A Reduced Order Model (ROM) is a simplified version of a complex computational model or simulation, designed to provide results much faster and with fewer computational resources. A ROM is similar to a subway map in this analogy. It removes extraneous details, such such as individual streets or buildings, to highlight only the most pertinent information—like subway lines and stations—for a specific purpose, which is to facilitate rapid movement between points. This simplification allows engineers and scientists to understand the dominant behaviors of a system without the burden of full complexity.
The Need for Simplification in Complex Systems
The counterpart to a reduced order model is the full-order model (FOM). These FOMs are built to capture every detail and interaction within a system, offering a high degree of accuracy. However, this precision comes at a substantial computational expense. Simulating complex phenomena, such as intricate weather patterns, the flow of air over an aircraft wing, or the detailed behavior of a new material, can demand days, weeks, or even months of processing time on powerful supercomputers.
This intense computational burden is often exacerbated by what scientists refer to as the “curse of dimensionality.” As the number of variables or parameters in a system increases, the computational resources needed to model its behavior can grow exponentially. This exponential growth makes many full-order simulations impractical for scenarios that require quick iterations, such as optimizing a design or controlling a system in real time.
How a Reduced Order Model is Built
Creating a reduced order model generally involves a systematic process that distills the complex behavior of a system into a more manageable form. This process often begins with data generation, where the expensive full-order model is run multiple times under various conditions. Alternatively, data can be collected from physical experiments, providing a rich dataset that captures the system’s responses.
After collecting this extensive data, algorithms analyze it to identify the most significant patterns or “modes” that define the system’s overall behavior. This step, known as dimensionality reduction, is where the “reduction” occurs. A widely used technique for this is Proper Orthogonal Decomposition (POD), which conceptually operates like a composer identifying the few core melodies or themes that characterize a complex composition. POD helps in finding a smaller set of basis functions that can approximate the high-dimensional data efficiently.
A new, simpler mathematical model is then constructed using only these identified dominant patterns. This new model can approximate the behavior of the full system with significantly fewer calculations. By focusing on the most influential components and discarding less impactful details, the reduced order model can deliver insights into system behavior in a fraction of the time.
Projection-Based Versus Data-Driven Methods
Reduced order models are categorized into two main families: projection-based methods and data-driven methods. Projection-based ROMs begin with the original, detailed physics equations that govern the full system. They then use mathematical techniques, such as Galerkin projection, to directly simplify these equations onto a lower-dimensional subspace. This approach “simplifies the rulebook,” maintaining a strong connection to the underlying physical laws.

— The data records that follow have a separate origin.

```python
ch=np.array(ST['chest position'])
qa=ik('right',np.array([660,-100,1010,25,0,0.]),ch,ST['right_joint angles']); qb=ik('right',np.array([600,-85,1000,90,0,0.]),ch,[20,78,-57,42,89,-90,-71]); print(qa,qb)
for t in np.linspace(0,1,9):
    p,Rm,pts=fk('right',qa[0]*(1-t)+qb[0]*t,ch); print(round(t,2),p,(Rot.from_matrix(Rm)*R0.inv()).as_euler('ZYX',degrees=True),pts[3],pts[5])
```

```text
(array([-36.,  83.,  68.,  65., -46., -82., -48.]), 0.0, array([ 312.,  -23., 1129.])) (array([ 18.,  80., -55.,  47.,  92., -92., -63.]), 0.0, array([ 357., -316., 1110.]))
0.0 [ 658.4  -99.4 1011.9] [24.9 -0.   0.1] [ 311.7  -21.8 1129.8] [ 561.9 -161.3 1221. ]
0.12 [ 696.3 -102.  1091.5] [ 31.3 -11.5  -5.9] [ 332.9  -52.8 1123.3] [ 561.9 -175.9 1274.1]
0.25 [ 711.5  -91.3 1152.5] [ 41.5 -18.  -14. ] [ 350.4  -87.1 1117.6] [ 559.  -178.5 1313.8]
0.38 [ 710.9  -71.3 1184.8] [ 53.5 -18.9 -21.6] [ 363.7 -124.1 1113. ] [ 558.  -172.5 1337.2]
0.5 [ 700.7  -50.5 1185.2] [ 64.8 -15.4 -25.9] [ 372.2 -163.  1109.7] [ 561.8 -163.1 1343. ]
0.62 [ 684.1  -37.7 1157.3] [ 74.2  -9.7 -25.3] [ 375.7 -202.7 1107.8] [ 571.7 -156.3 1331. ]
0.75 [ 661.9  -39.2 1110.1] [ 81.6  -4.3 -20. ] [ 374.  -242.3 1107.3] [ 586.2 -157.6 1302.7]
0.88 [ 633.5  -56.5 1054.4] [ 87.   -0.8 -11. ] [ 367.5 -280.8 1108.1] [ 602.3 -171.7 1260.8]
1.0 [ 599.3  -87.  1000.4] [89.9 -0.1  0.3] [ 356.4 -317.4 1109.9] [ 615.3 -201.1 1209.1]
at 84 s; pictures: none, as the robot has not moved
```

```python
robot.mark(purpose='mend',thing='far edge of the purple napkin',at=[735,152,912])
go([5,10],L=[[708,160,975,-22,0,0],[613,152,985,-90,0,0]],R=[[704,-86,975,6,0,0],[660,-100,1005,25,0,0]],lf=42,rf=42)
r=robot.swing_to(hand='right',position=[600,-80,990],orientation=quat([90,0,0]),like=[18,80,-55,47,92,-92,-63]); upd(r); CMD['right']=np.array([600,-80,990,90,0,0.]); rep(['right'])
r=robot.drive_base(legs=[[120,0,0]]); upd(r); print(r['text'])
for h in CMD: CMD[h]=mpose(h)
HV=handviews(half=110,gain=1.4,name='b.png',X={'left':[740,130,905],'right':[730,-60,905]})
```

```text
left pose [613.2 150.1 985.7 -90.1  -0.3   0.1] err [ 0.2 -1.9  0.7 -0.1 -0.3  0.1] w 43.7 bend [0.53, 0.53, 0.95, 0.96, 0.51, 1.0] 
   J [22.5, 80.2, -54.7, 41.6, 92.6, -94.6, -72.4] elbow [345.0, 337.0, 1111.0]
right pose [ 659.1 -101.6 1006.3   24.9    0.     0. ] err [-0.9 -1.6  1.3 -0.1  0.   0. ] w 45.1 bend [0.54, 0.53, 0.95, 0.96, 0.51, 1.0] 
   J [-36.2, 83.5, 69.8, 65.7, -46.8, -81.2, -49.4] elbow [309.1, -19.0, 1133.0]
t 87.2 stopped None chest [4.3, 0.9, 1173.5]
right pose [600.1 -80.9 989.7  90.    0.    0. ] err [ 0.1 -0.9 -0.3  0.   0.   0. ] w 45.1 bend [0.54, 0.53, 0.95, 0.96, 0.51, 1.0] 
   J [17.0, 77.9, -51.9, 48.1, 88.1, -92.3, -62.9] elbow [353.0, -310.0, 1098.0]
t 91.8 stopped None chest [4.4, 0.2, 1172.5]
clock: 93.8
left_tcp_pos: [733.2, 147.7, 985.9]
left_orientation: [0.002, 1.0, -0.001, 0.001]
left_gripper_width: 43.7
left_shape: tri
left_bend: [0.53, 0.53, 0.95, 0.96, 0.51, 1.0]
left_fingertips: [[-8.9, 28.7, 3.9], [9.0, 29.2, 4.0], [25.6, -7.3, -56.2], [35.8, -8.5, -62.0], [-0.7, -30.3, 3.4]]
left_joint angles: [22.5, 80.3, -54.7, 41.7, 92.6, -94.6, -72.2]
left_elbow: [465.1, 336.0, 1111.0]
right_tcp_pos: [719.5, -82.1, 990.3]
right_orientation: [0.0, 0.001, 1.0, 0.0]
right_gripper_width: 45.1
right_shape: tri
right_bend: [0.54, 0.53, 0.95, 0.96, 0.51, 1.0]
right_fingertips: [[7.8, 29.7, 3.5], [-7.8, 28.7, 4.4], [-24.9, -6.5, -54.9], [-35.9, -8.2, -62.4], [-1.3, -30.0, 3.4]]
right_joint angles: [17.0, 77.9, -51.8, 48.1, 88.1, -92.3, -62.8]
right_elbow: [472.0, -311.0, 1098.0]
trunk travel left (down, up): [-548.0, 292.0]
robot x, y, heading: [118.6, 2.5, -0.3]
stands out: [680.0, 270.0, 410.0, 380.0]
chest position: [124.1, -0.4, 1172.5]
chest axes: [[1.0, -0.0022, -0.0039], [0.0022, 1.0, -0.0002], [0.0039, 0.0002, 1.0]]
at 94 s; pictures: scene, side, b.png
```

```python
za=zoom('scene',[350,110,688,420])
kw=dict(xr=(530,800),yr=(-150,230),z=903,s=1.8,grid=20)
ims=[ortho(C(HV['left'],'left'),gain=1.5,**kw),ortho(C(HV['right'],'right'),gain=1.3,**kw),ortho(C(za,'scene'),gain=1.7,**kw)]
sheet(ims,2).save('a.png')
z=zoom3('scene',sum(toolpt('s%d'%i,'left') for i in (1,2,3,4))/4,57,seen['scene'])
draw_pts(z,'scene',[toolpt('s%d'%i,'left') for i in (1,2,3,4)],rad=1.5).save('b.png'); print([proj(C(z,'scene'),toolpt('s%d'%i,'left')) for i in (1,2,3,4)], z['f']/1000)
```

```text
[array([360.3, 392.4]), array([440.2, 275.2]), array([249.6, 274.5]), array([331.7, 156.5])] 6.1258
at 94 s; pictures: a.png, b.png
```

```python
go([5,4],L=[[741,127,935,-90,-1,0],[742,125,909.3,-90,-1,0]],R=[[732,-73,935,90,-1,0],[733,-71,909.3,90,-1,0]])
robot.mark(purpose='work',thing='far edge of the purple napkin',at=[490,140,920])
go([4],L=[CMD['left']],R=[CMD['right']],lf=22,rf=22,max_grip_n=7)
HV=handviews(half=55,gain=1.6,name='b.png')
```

In contrast, data-driven ROMs operate like a “black box,” learning system behavior directly from observed data without relying on explicit physics equations. These methods employ machine learning and artificial intelligence algorithms to identify patterns and relationships within the collected simulation or experimental data. This approach, akin to “learning the behavior, not the rules,” has gained popularity with advancements in AI, particularly for systems where the governing equations are either unknown or too complex to simplify directly.
Applications in Science and Engineering
Reduced order models are transforming how scientists and engineers approach complex problems across numerous fields. In aerospace engineering, ROMs enable rapid design iterations, allowing engineers to quickly test thousands of wing variations to identify the most aerodynamically efficient or fuel-saving shapes. They can predict surface pressure distributions and static aeroelastic loads, which aid in optimizing aircraft designs.
The automotive industry benefits from ROMs by simulating vehicle crash tests in near real-time. This allows for faster iteration on safety designs, reducing the need for expensive physical prototypes. Similarly, in medical science, ROMs facilitate the creation of “digital twins” of patient-specific organs, such as hearts or arteries. These digital replicas can simulate blood flow and predict the effectiveness of medical interventions before they are performed.
ROMs also find application in environmental sciences, particularly in weather and climate modeling. By speeding up simulations, they allow for faster uncertainty quantification in weather forecasting. This provides a more comprehensive understanding of potential weather outcomes and improves forecast reliability.